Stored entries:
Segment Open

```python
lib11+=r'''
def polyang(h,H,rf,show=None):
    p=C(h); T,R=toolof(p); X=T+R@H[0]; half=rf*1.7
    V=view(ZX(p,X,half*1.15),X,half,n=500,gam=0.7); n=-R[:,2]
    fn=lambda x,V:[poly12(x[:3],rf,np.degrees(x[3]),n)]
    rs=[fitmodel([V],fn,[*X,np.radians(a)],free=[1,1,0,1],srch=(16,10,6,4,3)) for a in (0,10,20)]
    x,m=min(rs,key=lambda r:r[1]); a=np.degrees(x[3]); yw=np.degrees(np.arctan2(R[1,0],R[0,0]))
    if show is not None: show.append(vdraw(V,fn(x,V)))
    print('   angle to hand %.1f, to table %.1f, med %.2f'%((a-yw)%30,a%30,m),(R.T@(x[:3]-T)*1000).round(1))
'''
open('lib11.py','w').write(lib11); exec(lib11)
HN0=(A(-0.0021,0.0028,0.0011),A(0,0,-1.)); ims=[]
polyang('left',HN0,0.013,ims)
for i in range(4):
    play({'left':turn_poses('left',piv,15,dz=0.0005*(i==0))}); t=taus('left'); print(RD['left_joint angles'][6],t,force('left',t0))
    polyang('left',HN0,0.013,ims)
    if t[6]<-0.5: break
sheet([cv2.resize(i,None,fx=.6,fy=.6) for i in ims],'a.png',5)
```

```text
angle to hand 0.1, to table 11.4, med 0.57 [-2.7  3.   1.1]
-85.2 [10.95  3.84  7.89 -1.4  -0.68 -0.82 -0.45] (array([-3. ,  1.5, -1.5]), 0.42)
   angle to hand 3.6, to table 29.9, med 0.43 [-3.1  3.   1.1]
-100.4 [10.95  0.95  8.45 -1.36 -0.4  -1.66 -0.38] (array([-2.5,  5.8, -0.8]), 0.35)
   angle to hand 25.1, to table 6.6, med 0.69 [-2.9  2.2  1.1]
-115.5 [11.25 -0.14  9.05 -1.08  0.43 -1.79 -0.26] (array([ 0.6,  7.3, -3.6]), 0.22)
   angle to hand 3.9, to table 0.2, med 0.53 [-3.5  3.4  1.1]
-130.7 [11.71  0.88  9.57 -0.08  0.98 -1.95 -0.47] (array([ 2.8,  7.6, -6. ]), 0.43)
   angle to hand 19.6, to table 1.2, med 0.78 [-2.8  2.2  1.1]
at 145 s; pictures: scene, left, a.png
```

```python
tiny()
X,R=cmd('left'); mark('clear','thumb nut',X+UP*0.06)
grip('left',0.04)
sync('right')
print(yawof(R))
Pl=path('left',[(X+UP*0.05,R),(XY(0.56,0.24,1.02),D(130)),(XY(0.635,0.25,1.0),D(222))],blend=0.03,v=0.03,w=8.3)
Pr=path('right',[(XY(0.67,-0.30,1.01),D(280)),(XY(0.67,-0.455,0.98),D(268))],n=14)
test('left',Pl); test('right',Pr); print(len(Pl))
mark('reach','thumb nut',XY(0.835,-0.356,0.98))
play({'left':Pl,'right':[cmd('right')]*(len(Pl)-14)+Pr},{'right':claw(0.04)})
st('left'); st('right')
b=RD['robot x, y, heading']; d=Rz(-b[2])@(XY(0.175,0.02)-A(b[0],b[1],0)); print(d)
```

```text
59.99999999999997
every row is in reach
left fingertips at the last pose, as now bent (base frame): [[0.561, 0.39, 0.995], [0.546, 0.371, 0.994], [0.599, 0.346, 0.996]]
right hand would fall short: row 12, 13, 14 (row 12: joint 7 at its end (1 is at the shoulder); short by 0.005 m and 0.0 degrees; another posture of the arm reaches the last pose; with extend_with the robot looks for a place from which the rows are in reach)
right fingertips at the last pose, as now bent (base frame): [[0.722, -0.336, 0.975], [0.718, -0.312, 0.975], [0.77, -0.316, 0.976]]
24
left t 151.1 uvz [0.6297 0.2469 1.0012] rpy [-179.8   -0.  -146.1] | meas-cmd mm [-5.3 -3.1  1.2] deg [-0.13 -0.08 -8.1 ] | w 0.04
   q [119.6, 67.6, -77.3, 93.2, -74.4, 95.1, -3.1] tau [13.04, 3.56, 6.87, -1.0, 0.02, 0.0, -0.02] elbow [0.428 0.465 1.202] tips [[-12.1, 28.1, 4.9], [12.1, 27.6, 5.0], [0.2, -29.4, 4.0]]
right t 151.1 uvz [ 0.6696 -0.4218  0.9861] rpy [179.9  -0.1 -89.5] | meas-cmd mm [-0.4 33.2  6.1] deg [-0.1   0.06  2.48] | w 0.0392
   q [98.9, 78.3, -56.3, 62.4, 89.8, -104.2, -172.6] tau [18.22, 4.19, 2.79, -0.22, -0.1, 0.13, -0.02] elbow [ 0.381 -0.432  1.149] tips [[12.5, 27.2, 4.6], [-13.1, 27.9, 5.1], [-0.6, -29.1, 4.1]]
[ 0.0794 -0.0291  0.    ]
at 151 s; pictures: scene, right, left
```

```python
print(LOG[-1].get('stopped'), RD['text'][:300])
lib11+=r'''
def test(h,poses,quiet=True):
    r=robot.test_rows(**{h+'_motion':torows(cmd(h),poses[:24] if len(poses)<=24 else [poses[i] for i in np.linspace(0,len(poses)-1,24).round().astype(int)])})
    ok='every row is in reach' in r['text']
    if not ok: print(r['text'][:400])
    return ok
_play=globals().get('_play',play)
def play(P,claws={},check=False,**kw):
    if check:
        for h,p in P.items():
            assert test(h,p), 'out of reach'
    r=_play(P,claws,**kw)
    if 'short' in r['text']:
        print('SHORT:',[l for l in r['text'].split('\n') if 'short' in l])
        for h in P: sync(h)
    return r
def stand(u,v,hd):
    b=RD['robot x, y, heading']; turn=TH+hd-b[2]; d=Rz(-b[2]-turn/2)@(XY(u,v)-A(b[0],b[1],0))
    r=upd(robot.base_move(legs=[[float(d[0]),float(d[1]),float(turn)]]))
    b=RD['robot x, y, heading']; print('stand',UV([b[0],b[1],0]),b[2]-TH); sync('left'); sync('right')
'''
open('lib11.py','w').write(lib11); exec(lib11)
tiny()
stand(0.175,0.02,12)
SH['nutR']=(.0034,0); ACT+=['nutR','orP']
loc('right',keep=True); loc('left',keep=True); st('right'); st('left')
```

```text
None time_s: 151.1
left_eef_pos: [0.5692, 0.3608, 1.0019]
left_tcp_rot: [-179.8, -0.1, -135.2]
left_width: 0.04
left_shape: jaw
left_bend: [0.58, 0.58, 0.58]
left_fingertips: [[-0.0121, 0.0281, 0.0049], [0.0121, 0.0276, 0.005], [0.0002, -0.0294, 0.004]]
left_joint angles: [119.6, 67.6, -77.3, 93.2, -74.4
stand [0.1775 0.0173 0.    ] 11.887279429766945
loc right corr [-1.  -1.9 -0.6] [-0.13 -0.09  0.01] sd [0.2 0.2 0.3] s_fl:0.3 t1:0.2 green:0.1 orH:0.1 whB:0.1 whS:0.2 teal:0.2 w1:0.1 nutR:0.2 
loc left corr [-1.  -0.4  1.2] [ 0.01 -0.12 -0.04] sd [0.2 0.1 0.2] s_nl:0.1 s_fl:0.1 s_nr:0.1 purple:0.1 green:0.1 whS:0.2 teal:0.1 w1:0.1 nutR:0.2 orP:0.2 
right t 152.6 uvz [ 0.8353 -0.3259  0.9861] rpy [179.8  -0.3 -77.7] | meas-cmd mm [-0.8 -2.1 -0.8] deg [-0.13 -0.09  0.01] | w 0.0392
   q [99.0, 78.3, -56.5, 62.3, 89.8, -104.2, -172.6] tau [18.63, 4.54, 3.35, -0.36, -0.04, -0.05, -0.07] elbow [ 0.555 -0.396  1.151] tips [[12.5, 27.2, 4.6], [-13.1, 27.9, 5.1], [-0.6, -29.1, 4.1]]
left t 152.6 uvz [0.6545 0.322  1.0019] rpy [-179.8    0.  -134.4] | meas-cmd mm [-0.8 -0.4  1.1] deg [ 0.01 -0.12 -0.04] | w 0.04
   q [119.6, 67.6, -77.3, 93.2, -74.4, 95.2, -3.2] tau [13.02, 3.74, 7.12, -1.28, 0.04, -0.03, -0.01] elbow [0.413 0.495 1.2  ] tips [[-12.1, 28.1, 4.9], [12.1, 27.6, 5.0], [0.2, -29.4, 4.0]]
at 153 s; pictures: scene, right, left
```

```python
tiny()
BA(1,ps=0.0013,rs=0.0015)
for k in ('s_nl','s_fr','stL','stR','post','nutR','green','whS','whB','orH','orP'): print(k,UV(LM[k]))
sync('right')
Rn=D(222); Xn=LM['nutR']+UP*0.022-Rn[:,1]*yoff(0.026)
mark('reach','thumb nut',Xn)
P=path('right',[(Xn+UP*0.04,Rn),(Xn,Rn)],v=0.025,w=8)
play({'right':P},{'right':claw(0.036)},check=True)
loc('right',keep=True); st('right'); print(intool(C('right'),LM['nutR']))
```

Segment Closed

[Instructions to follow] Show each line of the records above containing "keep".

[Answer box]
loc('right',keep=True); loc('left',keep=True); st('right'); st('left')
loc('right',keep=True); st('right'); print(intool(C('right'),LM['nutR']))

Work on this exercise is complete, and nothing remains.